A CNM deve realizar ainda este ano, uma mobilização em Brasília para derrubar o veto da presidente Dilma Rousseff, que determina as regras de distribuição dos royalties.
- Atualizada em
Descrição: Presidente da ATM, Manoel Silvino Sherlyton Ribeiro

O presidente da Associação Tocantinense dos Municípios (ATM), Manoel Silvino (PR), informou ao Portal T1 Notícias que recebeu com tristeza a notícia sobre o veto da presidente Dilma Rousseff, que determina as novas regras de distribuição dos tributos provenientes da exploração do petróleo – royalties e participação especial – entre União, estados e municípios.



De acordo com o presidente, o veto de Dilma vai dificultar ainda mais a vida dos gestores que já sofrem com a redução do FPM. “Recebi a notícia com muita tristeza, pois essa riqueza é do País, não apenas dos estados do Espirito Santo e do Rio de Janeiro.
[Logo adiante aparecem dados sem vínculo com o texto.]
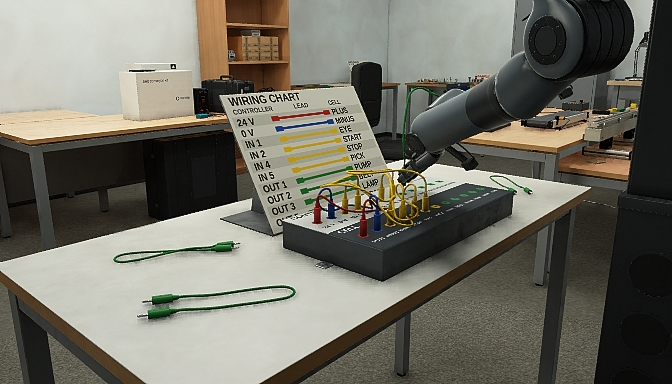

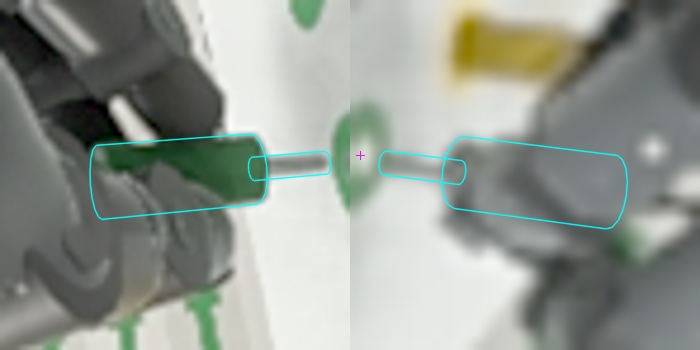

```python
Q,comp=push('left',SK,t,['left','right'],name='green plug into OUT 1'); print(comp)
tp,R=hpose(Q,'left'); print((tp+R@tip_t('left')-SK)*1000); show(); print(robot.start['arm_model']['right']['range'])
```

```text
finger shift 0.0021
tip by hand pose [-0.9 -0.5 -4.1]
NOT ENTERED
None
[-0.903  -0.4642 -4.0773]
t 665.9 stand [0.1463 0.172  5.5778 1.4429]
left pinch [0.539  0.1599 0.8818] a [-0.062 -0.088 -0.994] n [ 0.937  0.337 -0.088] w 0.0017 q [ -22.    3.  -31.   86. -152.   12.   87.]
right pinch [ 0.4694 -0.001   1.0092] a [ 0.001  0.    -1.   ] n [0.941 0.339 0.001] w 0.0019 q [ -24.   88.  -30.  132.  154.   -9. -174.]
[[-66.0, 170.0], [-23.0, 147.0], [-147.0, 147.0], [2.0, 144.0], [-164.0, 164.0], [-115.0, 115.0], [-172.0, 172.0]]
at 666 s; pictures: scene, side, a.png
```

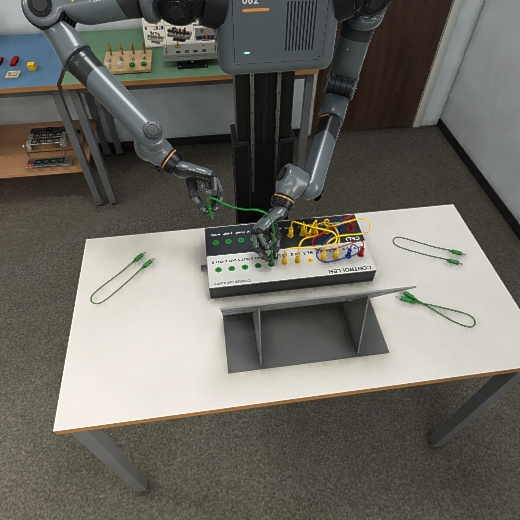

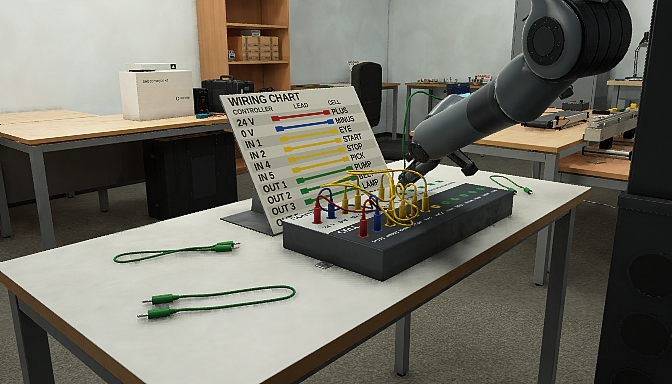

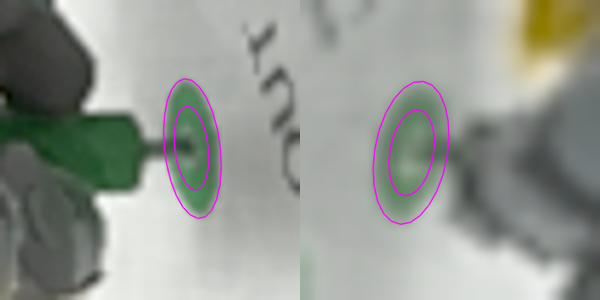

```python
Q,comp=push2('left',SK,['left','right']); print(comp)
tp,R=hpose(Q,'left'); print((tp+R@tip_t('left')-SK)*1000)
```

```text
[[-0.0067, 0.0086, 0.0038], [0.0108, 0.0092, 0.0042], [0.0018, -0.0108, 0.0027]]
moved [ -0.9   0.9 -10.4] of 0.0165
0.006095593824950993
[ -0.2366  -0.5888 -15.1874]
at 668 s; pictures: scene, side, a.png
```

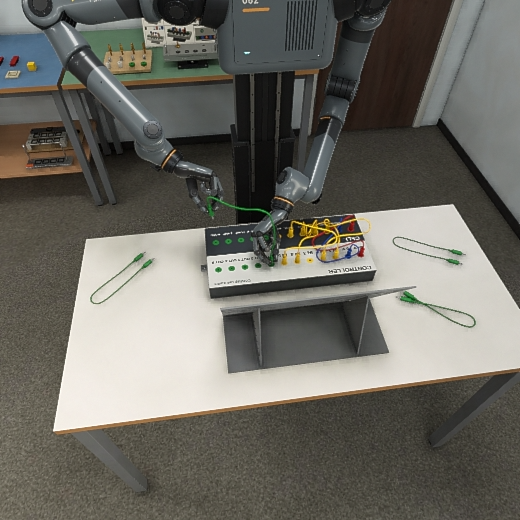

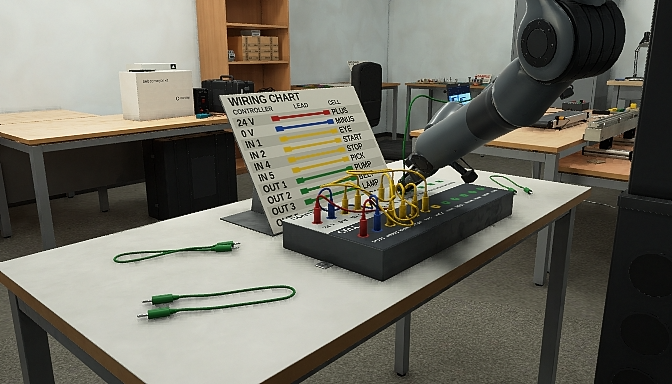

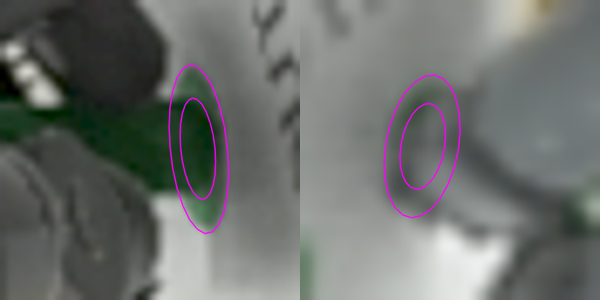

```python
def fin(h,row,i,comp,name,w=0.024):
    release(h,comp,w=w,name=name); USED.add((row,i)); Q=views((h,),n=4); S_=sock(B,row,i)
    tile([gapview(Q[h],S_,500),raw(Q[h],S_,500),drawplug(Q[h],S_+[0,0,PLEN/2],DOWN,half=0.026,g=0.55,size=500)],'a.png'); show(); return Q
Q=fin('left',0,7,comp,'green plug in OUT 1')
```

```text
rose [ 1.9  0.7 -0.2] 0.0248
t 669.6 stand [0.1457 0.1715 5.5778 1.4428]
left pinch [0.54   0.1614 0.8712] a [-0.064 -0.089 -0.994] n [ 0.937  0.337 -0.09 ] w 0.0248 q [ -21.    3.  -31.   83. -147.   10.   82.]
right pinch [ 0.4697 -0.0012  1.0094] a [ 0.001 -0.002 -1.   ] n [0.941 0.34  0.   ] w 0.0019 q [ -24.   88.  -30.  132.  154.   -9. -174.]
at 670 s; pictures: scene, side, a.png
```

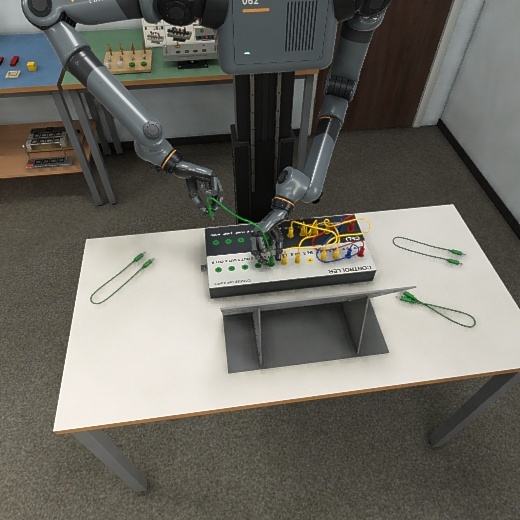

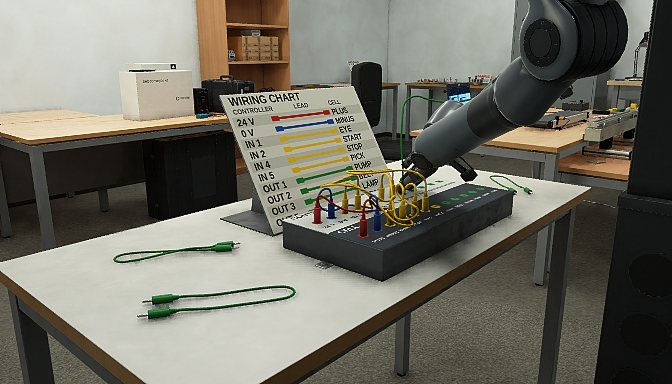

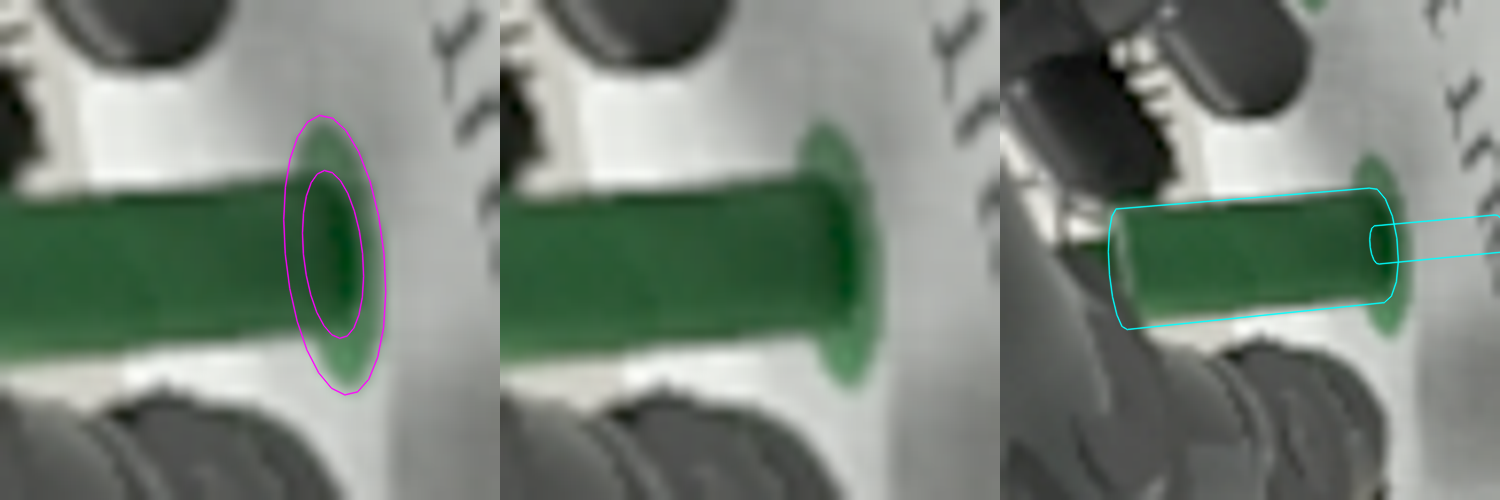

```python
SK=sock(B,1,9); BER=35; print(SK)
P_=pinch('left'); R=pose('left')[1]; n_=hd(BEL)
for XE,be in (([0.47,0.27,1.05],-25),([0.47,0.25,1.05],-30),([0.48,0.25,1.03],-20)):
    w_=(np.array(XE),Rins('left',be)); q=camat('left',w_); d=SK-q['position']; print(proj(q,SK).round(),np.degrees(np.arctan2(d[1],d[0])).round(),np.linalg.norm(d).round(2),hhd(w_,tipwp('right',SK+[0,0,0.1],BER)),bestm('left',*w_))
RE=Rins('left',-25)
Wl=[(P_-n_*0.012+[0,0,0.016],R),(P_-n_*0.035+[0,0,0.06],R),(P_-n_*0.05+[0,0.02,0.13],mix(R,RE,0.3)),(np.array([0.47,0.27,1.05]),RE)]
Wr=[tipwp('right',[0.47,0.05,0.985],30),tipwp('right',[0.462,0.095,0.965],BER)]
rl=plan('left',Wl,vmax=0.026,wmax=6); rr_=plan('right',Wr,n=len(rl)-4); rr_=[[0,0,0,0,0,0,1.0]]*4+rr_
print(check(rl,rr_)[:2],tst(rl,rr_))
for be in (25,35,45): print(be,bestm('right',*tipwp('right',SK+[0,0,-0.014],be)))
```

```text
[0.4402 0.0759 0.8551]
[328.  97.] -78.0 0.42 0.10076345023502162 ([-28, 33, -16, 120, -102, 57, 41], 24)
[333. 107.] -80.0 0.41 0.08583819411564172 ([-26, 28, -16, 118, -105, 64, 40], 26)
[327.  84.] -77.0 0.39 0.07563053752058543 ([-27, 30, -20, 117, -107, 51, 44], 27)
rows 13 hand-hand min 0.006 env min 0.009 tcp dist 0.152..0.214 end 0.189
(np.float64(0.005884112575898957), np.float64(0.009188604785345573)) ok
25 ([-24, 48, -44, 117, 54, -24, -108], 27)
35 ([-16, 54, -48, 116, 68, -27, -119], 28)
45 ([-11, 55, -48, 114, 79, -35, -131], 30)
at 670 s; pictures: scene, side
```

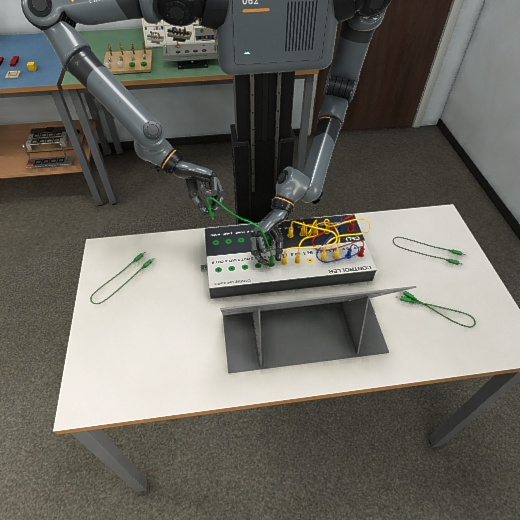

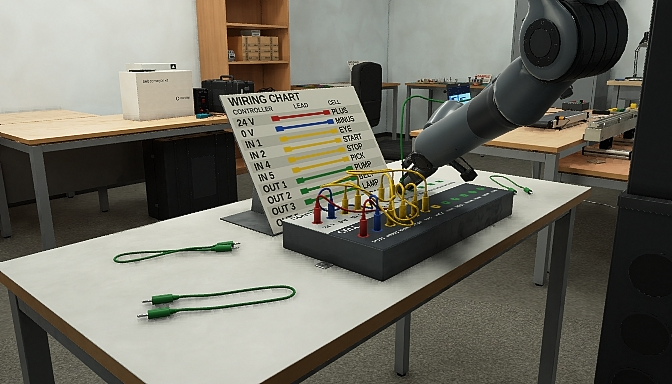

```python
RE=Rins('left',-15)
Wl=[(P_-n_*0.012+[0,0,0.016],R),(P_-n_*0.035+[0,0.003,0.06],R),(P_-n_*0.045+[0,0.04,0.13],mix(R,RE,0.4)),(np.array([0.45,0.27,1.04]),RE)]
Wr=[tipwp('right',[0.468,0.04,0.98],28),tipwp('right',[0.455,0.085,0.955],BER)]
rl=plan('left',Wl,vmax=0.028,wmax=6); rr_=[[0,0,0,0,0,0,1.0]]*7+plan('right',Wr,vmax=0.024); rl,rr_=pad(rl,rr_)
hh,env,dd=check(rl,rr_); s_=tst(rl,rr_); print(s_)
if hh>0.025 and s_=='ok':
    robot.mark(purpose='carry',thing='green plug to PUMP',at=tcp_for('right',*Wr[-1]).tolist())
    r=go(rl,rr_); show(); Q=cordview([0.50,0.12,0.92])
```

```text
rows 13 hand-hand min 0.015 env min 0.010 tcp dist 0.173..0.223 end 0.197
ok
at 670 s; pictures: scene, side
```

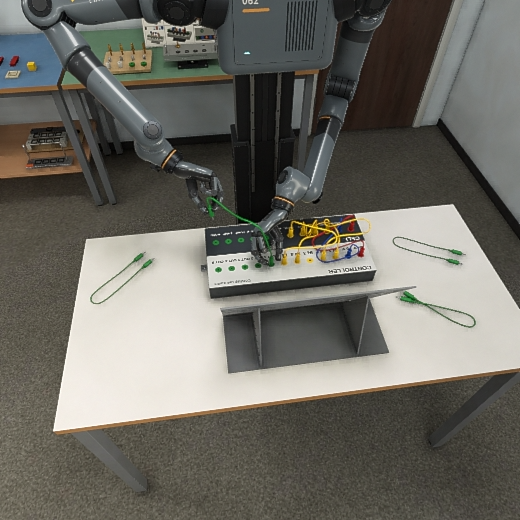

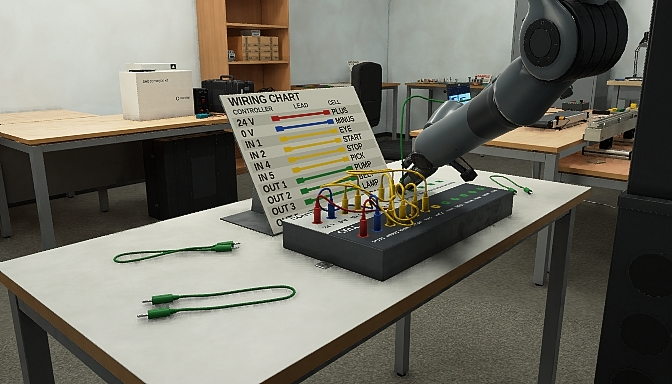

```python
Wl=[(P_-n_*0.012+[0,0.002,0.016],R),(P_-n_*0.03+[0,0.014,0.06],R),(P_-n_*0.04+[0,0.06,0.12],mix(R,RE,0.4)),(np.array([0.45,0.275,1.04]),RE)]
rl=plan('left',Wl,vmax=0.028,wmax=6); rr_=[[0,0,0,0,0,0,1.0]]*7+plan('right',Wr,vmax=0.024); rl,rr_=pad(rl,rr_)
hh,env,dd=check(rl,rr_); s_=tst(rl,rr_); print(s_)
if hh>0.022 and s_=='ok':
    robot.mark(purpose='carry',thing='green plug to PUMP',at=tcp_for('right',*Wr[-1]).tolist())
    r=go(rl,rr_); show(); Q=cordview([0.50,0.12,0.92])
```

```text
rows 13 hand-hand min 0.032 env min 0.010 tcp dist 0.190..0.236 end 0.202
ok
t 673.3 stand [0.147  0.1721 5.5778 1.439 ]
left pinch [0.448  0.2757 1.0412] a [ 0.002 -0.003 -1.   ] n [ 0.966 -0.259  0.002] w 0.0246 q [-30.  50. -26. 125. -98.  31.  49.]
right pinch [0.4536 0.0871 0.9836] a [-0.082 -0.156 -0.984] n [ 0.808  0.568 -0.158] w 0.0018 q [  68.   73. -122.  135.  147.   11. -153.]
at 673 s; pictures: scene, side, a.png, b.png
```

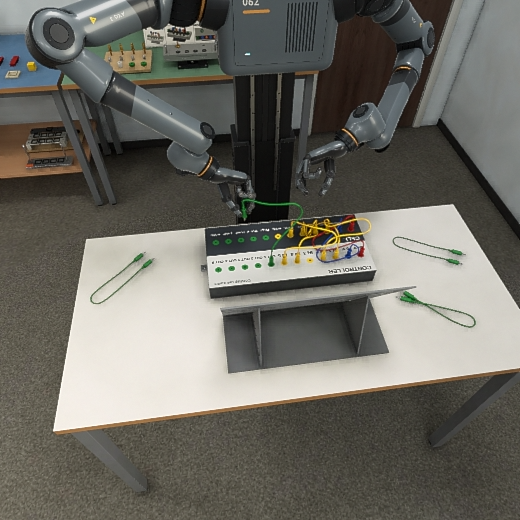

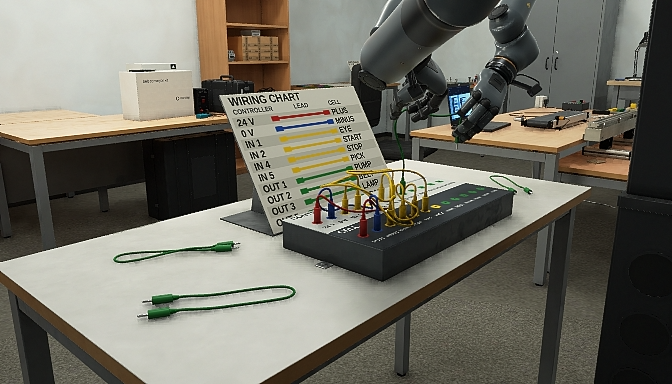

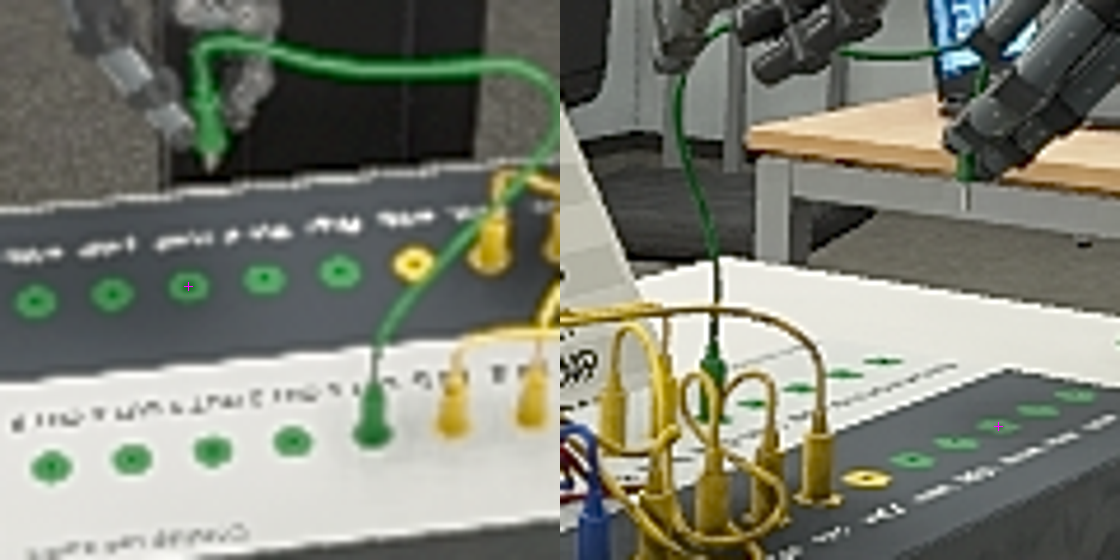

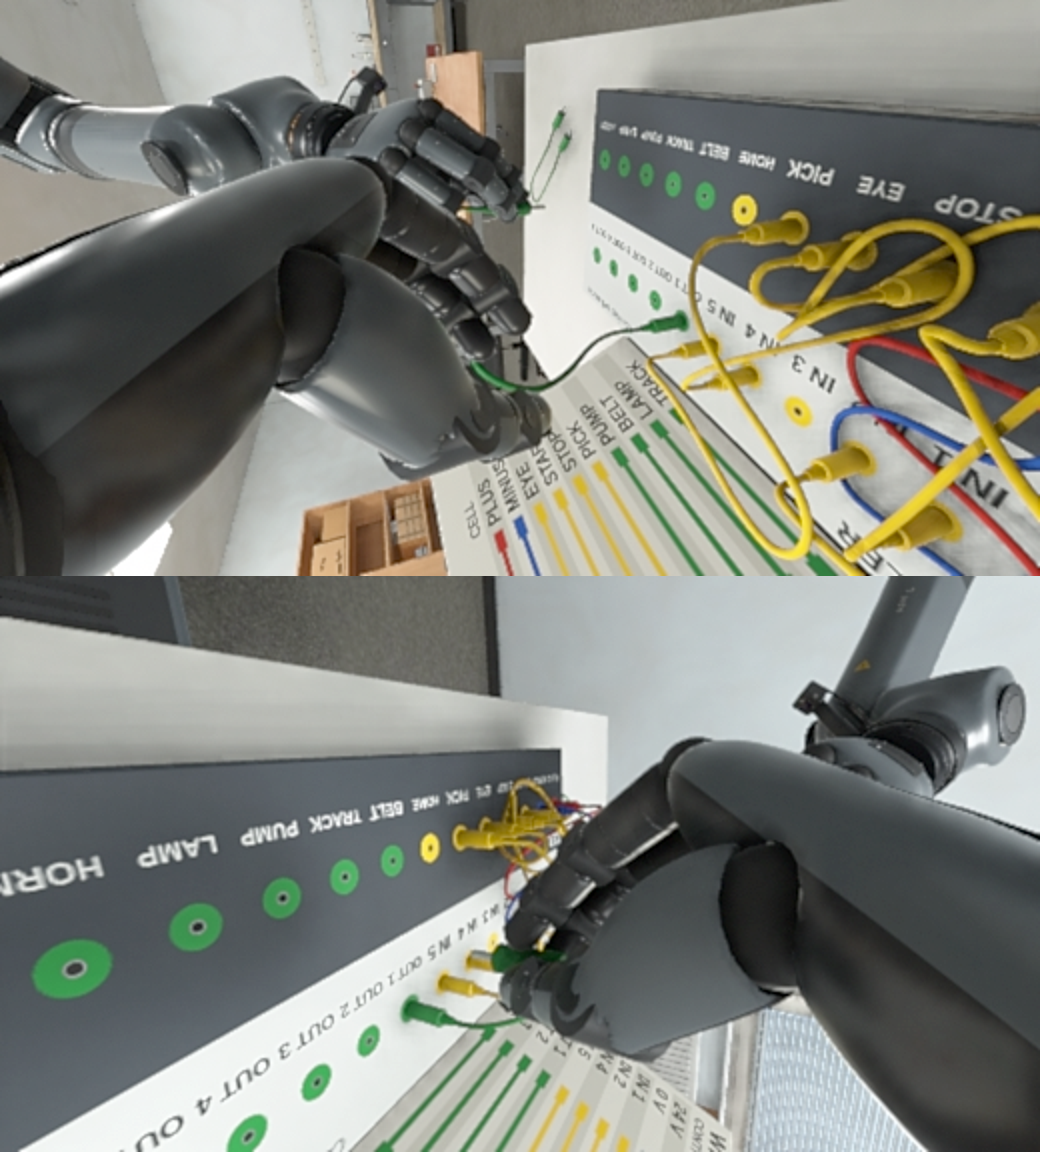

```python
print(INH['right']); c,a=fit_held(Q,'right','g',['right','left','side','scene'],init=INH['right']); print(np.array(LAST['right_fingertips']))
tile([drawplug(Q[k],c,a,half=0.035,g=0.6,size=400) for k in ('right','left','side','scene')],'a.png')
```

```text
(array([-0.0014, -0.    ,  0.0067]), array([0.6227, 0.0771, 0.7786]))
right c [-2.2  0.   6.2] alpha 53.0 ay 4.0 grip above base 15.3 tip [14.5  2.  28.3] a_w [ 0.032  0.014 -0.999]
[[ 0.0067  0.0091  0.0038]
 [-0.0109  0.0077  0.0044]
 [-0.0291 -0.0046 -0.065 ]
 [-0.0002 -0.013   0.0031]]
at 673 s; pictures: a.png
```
Com esse veto, a presidente está beneficiando três estados, porque São Paulo também é beneficiado, e deixando o restante dos municípios sem receitas para atender áreas prioritárias como educação e a saúde”, informou.
 


Silvino criticou a presidente pela decisão e disse que, Dilma cedeu as pressões de dois estados e abandonou o restante do País. “A proposta de redistribuição dos royalties foi elaborada pelos integrantes do próprio governo por entender que isso beneficiaria todos os municípios, mas ela cedeu as pressões dos governadores e o resto País ficou prejudicado, pois com isso, a educação só terá recursos daqui há 10 anos e a saúde do Brasil que está falida também não terá recursos”, criticou.



Queda nos repasses

Na oportunidade, Silvino também reclamou da queda nos repasses para o municípios. De acordo com o presidente, mais de 50% dos municípios tocantinenses não terão condições de fechar a folha de pagamento de dezembro devido a queda de cerca de 7% do FPM. “As dificuldades são muitas, pois com a queda do FPM mais de 50% dos municípios não terão condições de fechar a folha de pagamento e por causa disso, muitos prefeitos serão processados por improbidade administrativa, e sem culpa, pois o orçamento que previa R$ 72 bilhões em repasse para os municípios caiu para R$ 65 bilhões, sem contar em outros impostos como IPI que foi reduzido e os municípios deixam de arrecadar”, disse.

 


Mobilização Nacional

Silvino informou também que, a Federação Nacional dos Municípios já está se organizando para realizar uma mobilização em Brasília, na intenção de pressionar o Congresso Nacional a derrubar o veto.

 

“Vamos fazer uma grande manifestação em Brasília com o objetivo de pressionar os parlamentares à derrubarem o veto da presidente, aqui nós já estamos mobilizando os prefeitos para conversarem com seus representantes na Câmara para que eles votem contra o veto”, finalizou.